Making Sure Your Kids Are OK: Why a Trust for Your Children Belongs in Your Pennsylvania Will
- H Robert Fischer
- Jun 18
- 5 min read

If you have young children, you've probably already thought about a hundred ways to keep them safe. Here's the one that's easiest to miss.
You can name someone to raise your kids. You can leave money behind to provide for them. But there's a piece in the middle that decides whether the money you leave actually helps them the way you intended.
Here it is: a child can't legally manage money. So if you leave an inheritance to a minor outright, two things happen, and neither is what most parents want.
What "outright" really means
First, the money can't simply be used by whoever is raising your child.
Pennsylvania law requires a formal manager for a minor's property, and getting one usually means going to the Orphans' Court for a court-appointed guardian of the estate (a different role from the guardian who raises your child, which we'll come back to in a moment). That can mean a petition, a bond, an inventory, ongoing court oversight, regular accountings, and even asking the court for permission before the money can be spent on your own child, sometimes for something as ordinary as braces or a school trip.
And it doesn't take a fortune for this to apply. Pennsylvania only lets families skip the formal court process when a child's entire inheritance is worth $25,000 or less. A single modest life insurance policy or retirement account can pass that line easily, which means this is an ordinary-family problem, not just a wealthy-family one.
Second, the part that surprises parents most: that arrangement ends the day your child turns 18.
Whatever is left gets handed over, in full, to your 18-year-old. No conditions. No staggering. No "let's wait until they're a little older."

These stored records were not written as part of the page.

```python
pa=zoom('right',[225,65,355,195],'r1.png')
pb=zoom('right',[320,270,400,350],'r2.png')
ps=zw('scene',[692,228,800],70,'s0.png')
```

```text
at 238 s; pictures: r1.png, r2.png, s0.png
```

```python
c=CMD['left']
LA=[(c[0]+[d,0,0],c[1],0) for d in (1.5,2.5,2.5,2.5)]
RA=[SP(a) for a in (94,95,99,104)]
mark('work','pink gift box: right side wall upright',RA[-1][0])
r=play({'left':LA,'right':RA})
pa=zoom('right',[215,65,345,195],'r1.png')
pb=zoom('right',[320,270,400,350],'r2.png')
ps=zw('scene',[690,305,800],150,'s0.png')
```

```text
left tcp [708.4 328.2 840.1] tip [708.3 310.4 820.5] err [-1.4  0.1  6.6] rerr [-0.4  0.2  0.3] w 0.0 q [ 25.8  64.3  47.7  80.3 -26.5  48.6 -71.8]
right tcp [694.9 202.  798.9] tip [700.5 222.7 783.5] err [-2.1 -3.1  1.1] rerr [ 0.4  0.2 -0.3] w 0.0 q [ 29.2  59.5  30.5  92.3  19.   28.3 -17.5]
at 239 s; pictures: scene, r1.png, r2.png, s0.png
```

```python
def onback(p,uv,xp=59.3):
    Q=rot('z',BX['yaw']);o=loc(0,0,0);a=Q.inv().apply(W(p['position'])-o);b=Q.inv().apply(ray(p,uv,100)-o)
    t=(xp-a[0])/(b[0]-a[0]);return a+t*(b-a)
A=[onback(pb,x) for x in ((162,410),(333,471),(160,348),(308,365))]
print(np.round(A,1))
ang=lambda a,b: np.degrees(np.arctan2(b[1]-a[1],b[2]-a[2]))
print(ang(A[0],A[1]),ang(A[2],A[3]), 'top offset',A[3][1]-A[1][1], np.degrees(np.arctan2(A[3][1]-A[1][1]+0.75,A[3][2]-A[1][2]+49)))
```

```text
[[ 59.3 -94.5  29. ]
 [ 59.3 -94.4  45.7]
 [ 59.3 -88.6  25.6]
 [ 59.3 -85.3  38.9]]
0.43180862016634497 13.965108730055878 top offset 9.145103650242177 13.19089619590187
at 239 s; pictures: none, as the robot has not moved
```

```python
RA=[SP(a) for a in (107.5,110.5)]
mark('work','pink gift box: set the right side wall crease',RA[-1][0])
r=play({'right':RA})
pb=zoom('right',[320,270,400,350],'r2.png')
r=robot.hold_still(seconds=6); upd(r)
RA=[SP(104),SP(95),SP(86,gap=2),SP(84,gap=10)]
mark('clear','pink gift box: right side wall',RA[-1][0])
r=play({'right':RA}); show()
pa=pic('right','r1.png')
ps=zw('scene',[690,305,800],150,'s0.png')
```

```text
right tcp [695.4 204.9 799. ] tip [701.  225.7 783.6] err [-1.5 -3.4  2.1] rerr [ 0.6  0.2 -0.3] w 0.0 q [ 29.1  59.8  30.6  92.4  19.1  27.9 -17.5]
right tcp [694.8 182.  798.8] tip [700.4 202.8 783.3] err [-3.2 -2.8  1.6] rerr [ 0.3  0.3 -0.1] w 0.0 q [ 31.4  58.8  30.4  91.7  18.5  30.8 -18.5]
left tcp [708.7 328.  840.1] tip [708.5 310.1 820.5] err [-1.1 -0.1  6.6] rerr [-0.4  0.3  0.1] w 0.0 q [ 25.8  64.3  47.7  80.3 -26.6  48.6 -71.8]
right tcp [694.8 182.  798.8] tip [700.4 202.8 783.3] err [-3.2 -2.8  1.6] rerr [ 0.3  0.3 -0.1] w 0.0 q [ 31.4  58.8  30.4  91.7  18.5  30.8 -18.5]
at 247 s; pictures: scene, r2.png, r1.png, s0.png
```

Think about that for a second. A teenager who has just lost a parent, maybe still in high school, receives the entire inheritance at once: the life insurance, the savings, the proceeds from the house. No guardrails. Even a level-headed kid usually isn't ready for that. It's not a knock on your child; almost no one is ready at 18.
Naming a guardian isn't the same as protecting the money
A lot of parents assume their Will already handles all of this because it names a guardian. But "guardian" really covers two different jobs:
who raises your child, and
who manages your child's money.
Naming a guardian in your Will takes care of the first. It does nothing about the second, and it does nothing to stop the money from being handed over outright at 18. That's a separate problem, and it's exactly the problem a trust solves.

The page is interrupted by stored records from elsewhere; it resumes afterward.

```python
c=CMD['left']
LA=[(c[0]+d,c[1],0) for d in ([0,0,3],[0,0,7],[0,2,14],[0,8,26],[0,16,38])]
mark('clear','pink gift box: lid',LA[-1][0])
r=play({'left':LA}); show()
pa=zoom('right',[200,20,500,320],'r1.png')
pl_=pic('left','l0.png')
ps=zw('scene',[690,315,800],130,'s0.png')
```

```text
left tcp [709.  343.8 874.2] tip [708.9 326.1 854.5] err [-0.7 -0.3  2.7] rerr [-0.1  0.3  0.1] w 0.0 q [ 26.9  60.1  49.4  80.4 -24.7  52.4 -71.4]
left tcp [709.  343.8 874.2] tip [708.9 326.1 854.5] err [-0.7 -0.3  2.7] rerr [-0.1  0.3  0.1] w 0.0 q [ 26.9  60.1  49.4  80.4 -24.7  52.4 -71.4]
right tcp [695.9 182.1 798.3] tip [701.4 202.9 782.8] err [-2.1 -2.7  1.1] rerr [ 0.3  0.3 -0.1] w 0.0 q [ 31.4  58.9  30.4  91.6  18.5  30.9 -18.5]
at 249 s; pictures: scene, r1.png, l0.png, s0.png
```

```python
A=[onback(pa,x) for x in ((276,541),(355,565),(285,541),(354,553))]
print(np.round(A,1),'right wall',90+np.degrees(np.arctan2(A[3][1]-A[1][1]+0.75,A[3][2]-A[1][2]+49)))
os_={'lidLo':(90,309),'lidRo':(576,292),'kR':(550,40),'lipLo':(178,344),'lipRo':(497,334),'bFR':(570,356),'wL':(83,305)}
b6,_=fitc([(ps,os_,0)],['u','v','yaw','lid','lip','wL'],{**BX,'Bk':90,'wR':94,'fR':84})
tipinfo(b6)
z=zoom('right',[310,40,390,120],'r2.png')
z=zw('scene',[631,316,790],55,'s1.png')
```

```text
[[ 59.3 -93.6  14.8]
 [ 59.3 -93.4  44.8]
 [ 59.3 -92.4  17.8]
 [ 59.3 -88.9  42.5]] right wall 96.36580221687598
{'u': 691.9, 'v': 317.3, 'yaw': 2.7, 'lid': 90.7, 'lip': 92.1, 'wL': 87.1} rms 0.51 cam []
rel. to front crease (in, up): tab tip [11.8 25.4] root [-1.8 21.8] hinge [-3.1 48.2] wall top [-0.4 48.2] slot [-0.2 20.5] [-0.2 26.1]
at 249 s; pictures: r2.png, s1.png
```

How a trust for your children fixes it
Here's the key idea, and it's simpler than it sounds: when you leave your children's inheritance to a trust, there's no court guardianship of the estate at all.

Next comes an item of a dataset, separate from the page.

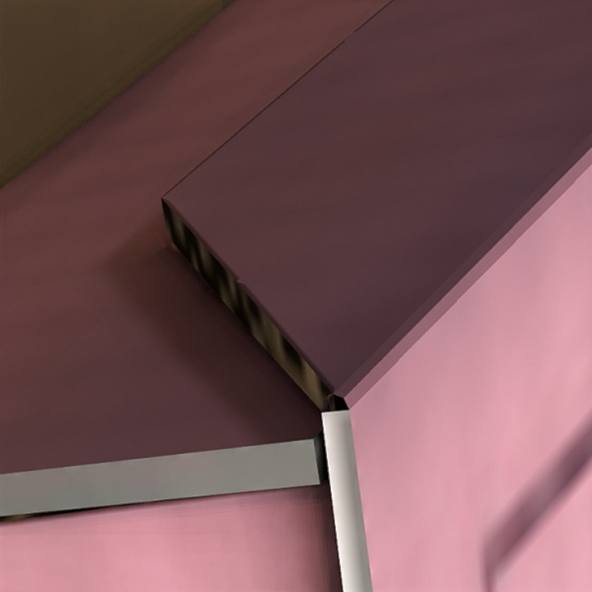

There's nothing for a court-appointed guardian to manage, because the trust already holds the money and the trustee you chose is already in charge of it, under the rules you wrote. No petition. No bond. No asking a court for permission to help your own kids. And no automatic handoff at 18.
This kind of trust, sometimes called an "underage trust," lives inside your Will. You don't open an account or move money today. You're just writing the instructions now, and they only take effect if they're ever needed. While you're alive, you can change them anytime.
What you get to decide
Inside the trust, you set the terms:
When your kids receive money: for example, some at 25, more at 30, the rest at 35, instead of everything at 18;
What it can be used for along the way: health, education, housing, and everyday support;
A trusted person to manage it, plus a backup if your first choice can't serve;
Flexibility to hold back if a child is struggling with addiction, debt, a divorce, or simply isn't ready; and
One shared pot for all your kids, or separate shares for each.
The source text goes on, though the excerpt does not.